Sun et al. in  have defined a parameter named Signal Abnormality Index (SAI) to distinguish valid Arterial Blood Pressure (ABP) pulses from the noisy ones. The algorithm flags ABP beats by intelligently setting some constraints on physiological, noise/artifact and beat to beat variation values and has shown to achieve a reasonable level of performance for validating ABP signal. More recently, this ABP SAI algorithm has been utilized to provide better heart rate extraction  and to reduce false alarms for critical arrhythmias ,.
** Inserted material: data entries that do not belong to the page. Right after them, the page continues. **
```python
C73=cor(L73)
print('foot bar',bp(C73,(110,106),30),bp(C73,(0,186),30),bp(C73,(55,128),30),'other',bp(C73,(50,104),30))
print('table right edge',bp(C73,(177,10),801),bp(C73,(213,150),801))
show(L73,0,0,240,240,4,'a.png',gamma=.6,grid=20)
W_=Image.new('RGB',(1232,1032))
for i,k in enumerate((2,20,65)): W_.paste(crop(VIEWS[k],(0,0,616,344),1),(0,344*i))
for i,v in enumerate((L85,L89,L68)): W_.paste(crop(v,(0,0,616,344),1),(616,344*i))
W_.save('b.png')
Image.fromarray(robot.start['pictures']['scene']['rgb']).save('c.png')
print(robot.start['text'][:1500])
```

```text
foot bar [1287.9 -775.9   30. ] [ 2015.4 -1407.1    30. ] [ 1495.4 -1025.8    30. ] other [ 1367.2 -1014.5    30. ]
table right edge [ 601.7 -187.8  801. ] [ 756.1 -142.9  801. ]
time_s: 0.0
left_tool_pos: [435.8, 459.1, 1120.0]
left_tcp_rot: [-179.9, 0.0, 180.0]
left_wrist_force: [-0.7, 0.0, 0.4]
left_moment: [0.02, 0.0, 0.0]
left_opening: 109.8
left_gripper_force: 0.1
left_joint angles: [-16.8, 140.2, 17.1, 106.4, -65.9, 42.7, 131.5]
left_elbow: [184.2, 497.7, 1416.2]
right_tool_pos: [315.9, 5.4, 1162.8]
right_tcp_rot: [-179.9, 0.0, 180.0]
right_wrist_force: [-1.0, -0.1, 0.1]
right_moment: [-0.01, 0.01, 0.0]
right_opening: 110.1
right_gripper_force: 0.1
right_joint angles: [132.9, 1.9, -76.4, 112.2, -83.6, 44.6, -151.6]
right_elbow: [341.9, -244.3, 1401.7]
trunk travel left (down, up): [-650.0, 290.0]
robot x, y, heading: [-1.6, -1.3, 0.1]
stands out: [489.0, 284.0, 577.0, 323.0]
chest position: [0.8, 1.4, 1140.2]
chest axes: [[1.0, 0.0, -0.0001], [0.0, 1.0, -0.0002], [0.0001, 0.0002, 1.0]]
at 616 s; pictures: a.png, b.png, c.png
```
In our previous work , we proposed a projection method using the Singular Value Decomposition (SVD) to validate Intracranial Pressure (ICP) pulse signal. The algorithm decomposes the pulses in a validated reference pulse library to a signal and a noise subspace. Then it applies a validity criterion based on the ratio of the energy of the projected signal over that of the projected noise, to evaluate any new ICP pulse. It was shown that the proposed projection method has a high level of performance with reasonably low computational complexity comparing to other correlation based methods .
Since no proprietary ICP features were incorporated in the proposed algorithm, it can be potentially applied to process any pulsatile signals usually seen in clinical environment including Pulse Oximetry (SpO2) and ABP. To investigate this idea further, in this work we implement the same projection method on an expert-validated reference library of 567 ABP pulses collected from 51 patients hospitalized at UCLA Ronald Reagan medical center. Then the resultant signal and noise subspaces have been used to validate 1336 ten-second ABP segments (18472 ABP beats) which were randomly selected from 120 patient records in PhysioNet's Multi-Parameter Intelligent Monitoring for Intensive Care (MIMIC) II database , whose waveforms include simultaneous ECG and ABP signals. Comparison of the performance of the proposed projection method with that of the SAI algorithm concludes that the SVD based projection method performs better in validating both ABP segments and individual ABP beats, because of introducing a higher True Positive Rate (TPR) and a much lower False Positive Rate (FPR). Then we demonstrate that the integration of the proposed SVD based method with some abnormality conditions adopted in the SAI method can reduce the FPR to as low as 3.92% while keeping the TPR at a high rate of 99.05%.
In this paper, we first review the basics of both the SVD based projection and signal abnormality index methods. Then the results of applying the described methods to the testing dataset collected from MIMIC II database are presented. A detailed discussion on the accountability of each of the SAI abnormality conditions and the possibility of integrating them to the SVD based method has been delivered. At the end, weaknesses and possible improvements to the proposed integrated method have been discussed.
Suppose that the ABP reference library consists of N valid ABP pulses in the time domain. The goal is to decompose the pulses in the library to a signal and a noise subspace and then establishing a validity criterion based on the ratio of the energy of the projected signal over that of the projected noise. We adopt the singular value decomposition (SVD) as a subspace decomposition technique. The flowchart of this algorithm has been shown in Fig. 1.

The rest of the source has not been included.